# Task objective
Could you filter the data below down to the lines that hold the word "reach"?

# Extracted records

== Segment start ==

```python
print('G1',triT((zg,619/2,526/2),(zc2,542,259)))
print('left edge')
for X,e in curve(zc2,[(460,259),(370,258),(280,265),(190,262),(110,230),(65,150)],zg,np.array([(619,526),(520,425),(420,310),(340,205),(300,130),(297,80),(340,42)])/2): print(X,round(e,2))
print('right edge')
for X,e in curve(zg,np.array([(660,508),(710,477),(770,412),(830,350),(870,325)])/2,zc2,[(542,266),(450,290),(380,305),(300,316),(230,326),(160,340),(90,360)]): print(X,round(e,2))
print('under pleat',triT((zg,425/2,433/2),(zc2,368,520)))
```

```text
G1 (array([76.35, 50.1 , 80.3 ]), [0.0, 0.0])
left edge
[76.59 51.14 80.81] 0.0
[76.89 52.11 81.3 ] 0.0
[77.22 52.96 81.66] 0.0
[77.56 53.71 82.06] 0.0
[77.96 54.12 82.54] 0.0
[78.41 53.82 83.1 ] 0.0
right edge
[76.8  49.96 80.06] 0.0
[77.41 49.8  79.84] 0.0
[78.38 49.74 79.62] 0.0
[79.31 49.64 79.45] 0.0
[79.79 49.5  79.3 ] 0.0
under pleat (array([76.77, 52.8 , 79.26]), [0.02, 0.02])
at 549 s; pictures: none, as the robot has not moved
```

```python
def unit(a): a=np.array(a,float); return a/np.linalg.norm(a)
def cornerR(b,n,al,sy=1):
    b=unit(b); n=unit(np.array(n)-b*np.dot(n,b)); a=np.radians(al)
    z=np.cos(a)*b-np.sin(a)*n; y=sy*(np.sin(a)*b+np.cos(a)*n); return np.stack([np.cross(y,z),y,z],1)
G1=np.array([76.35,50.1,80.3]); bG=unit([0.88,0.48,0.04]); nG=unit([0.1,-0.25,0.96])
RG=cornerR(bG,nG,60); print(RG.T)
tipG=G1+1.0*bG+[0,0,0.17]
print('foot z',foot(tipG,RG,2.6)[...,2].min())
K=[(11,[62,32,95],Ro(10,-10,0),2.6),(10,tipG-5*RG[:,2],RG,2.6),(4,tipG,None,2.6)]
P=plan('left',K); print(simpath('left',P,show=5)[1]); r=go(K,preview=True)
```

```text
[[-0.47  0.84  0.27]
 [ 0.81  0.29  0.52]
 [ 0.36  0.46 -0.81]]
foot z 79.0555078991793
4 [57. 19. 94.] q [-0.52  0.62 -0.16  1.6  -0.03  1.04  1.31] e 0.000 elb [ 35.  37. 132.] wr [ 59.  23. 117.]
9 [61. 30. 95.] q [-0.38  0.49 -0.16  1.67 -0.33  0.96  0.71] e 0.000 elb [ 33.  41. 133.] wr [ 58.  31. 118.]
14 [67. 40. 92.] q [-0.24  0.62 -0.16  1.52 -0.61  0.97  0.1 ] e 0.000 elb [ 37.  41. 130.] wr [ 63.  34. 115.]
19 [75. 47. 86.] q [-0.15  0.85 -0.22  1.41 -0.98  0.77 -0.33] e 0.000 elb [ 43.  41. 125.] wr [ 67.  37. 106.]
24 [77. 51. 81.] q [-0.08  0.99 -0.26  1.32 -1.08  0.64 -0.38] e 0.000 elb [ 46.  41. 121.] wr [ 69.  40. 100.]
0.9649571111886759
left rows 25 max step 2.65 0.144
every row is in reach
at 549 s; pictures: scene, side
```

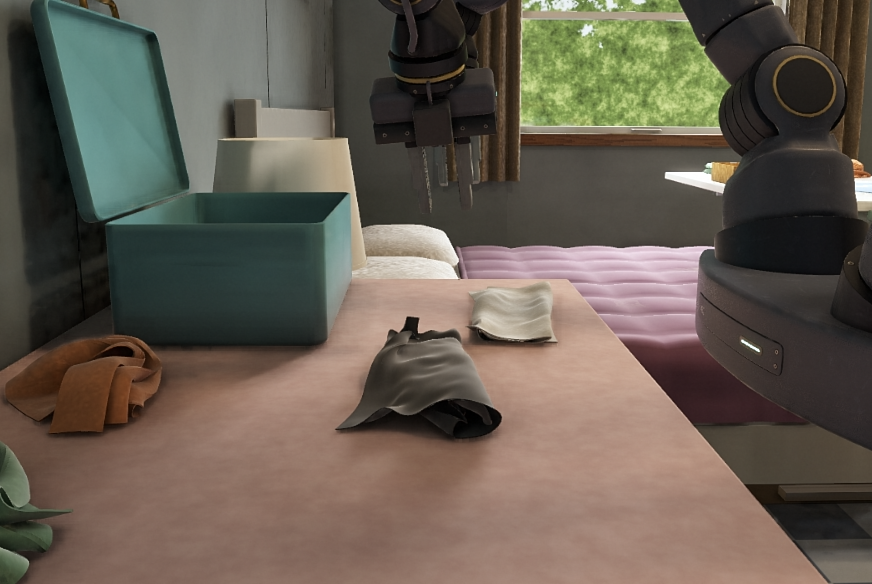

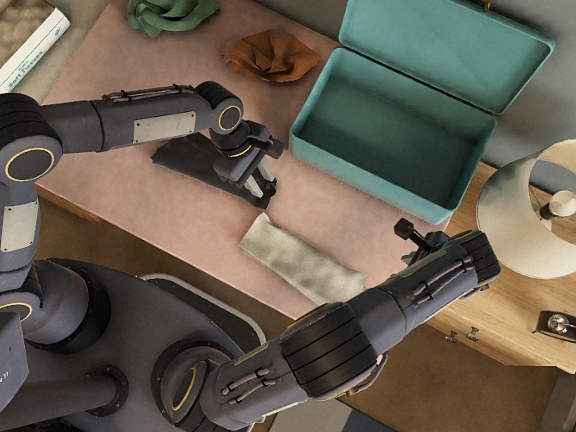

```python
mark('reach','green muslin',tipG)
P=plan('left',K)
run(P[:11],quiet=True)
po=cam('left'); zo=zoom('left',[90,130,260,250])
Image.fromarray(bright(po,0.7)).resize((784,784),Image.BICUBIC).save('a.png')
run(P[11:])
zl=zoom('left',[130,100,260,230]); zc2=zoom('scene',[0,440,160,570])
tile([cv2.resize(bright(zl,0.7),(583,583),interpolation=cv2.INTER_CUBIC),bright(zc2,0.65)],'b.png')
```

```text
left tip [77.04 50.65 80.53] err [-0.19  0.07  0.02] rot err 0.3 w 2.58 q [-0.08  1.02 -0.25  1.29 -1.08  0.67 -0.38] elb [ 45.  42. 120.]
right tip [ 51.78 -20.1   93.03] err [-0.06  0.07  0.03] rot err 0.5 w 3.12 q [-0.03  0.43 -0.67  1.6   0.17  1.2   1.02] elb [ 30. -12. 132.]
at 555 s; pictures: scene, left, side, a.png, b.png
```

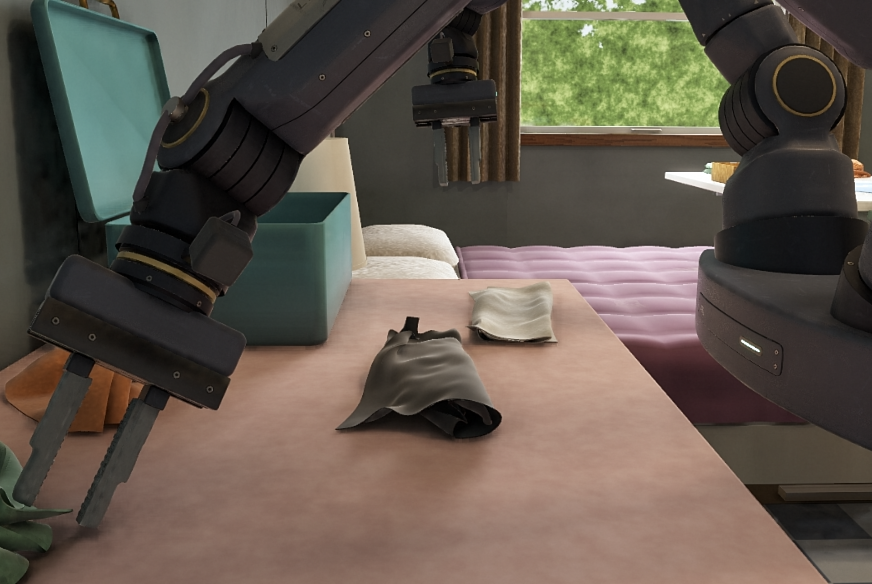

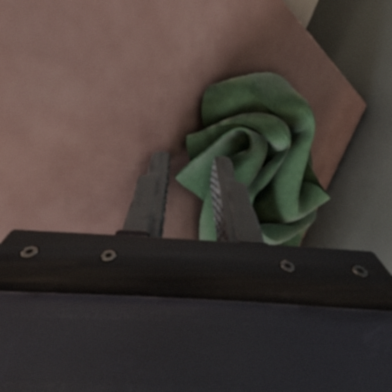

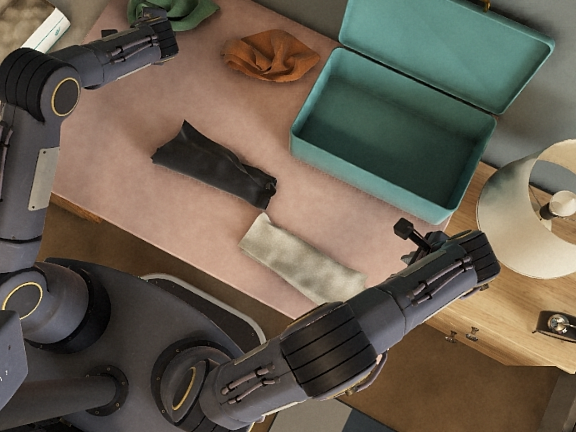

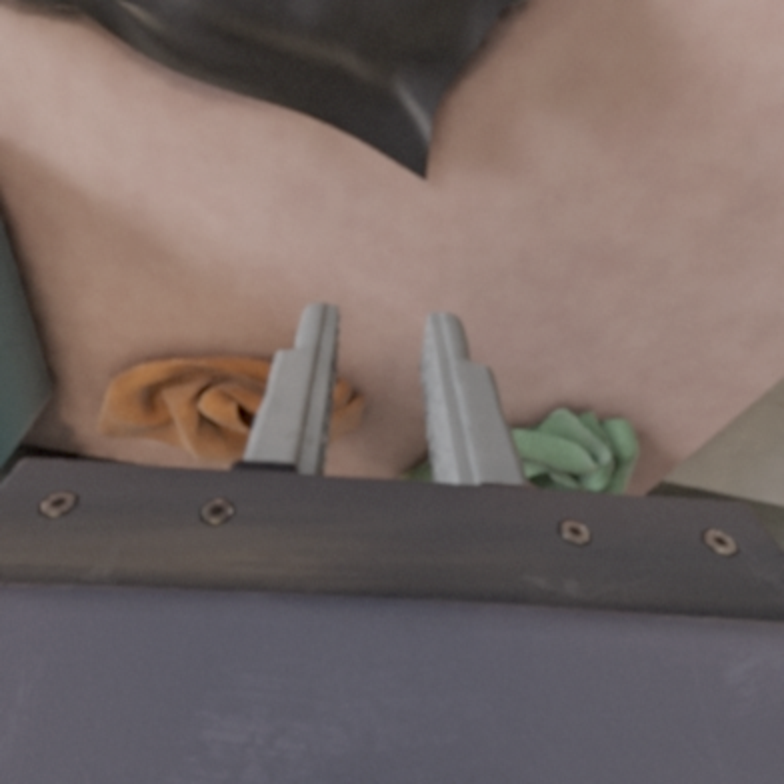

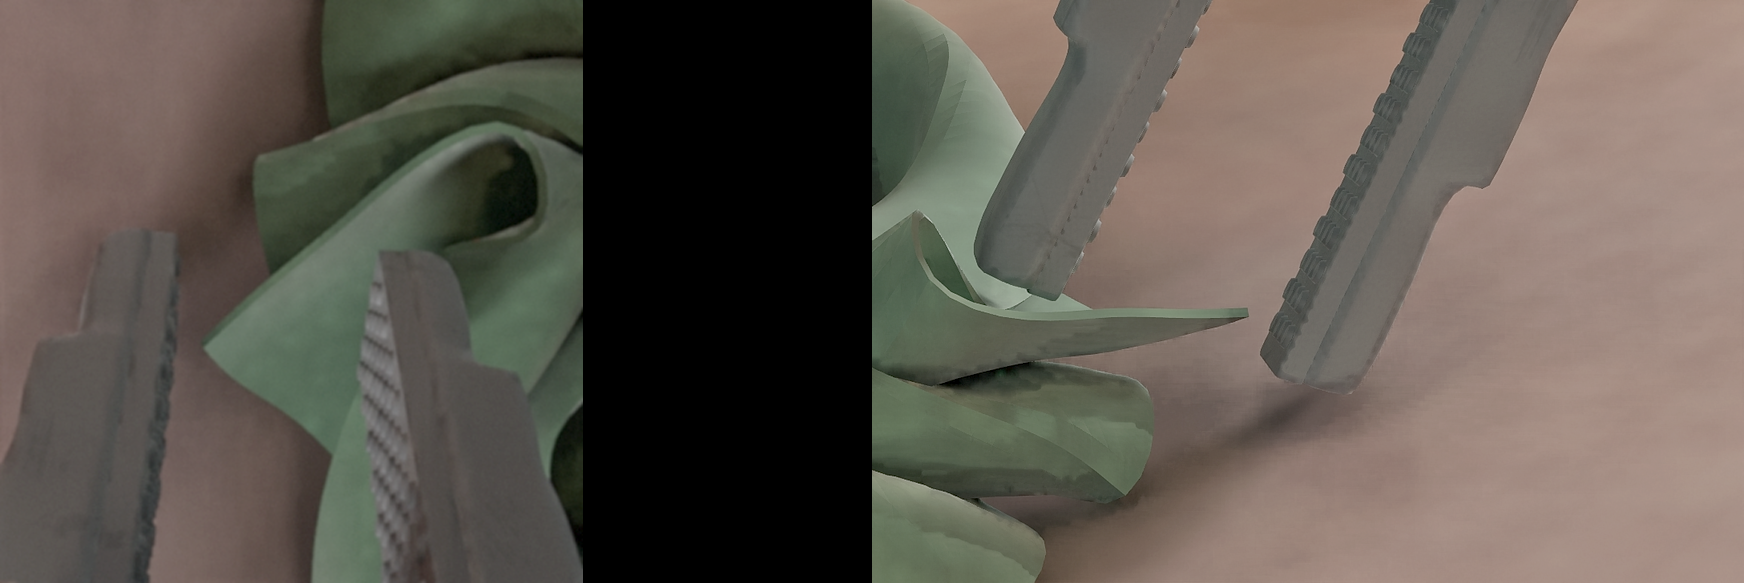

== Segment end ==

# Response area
every row is in reach
mark('reach','green muslin',tipG)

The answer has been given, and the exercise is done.